Die Analyse von Daten aus wichtigen Krebszentren in Großbritannien ergab demnach, dass die Zahl der Dringlichkeitsüberweisungen mit Verdacht auf Krebs von Hausärzten um 76 Prozent zurückging. Die Zahl der Chemotherapietermine schrumpfte um 60 Prozent im Vergleich zu dem Niveau vor der Pandemie.
Der Analyse zufolge starben vor COVID-19 rund 31.000 Menschen in Großbritannien mit neu diagnostiziertem Krebs binnen eines Jahres. Infolge der zurückgegangenen Diagnostik und Behandlung könnten es nun gut 6.000 mehr werden, wird in der Analyse unter Beteiligung des University College London (UCL) und der Forschungsstelle zu Behandlungsdaten für Krebspatienten DATA-CAN geschätzt. Beziehe man alle derzeit mit Krebs lebenden Menschen ein, könne die Zahl zusätzlicher Todesfälle auf etwa 18.000 steigen.
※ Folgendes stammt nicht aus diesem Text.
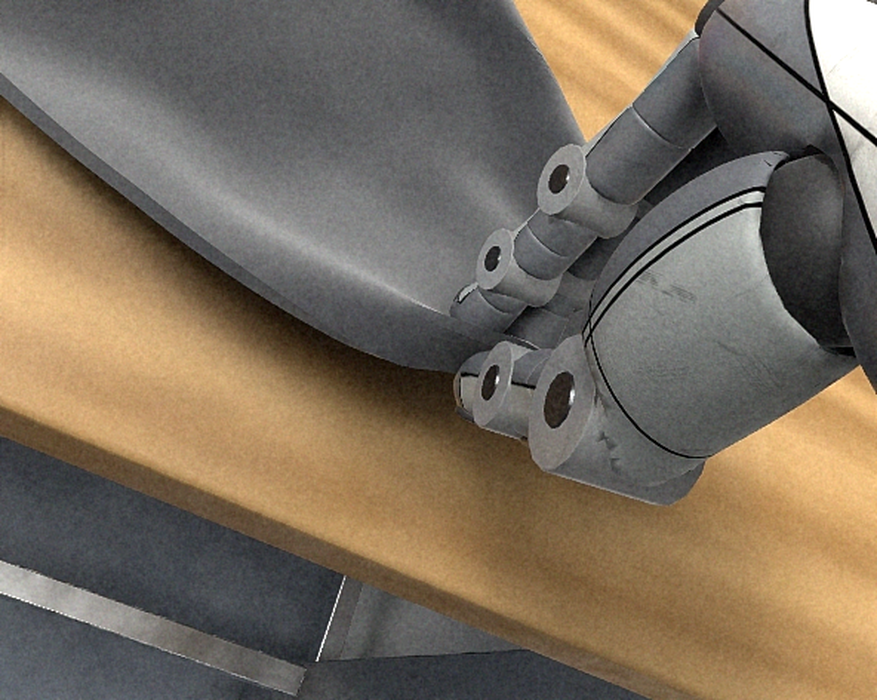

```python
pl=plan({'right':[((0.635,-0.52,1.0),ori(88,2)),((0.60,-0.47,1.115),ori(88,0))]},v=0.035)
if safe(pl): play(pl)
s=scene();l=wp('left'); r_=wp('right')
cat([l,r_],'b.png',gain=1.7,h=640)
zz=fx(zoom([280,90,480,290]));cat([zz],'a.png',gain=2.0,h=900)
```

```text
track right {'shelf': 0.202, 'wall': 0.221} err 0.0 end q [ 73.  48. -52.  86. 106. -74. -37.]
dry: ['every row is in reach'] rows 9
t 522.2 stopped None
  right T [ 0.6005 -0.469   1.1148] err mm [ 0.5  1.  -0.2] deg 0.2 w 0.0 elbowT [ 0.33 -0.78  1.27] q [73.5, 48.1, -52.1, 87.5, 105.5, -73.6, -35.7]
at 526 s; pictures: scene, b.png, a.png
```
Die Ergebnisse zeigten, welch „erhebliches Potenzial für unbeabsichtigte Folgen“ die Reaktion auf die COVID-19-Pandemie habe, sagte die führende Autorin der Studie, Alvina Lai vom Institut für Gesundheitsinformatik des UCL. Die Maßnahmen zur Eindämmung des Virus könnten sich negativ auf Patienten mit Krebs und anderen Erkrankungen auswirken. Es sei entscheidend, dass diese Patienten als Risikogruppe erkannt und entsprechend behandelt würden, so Lai.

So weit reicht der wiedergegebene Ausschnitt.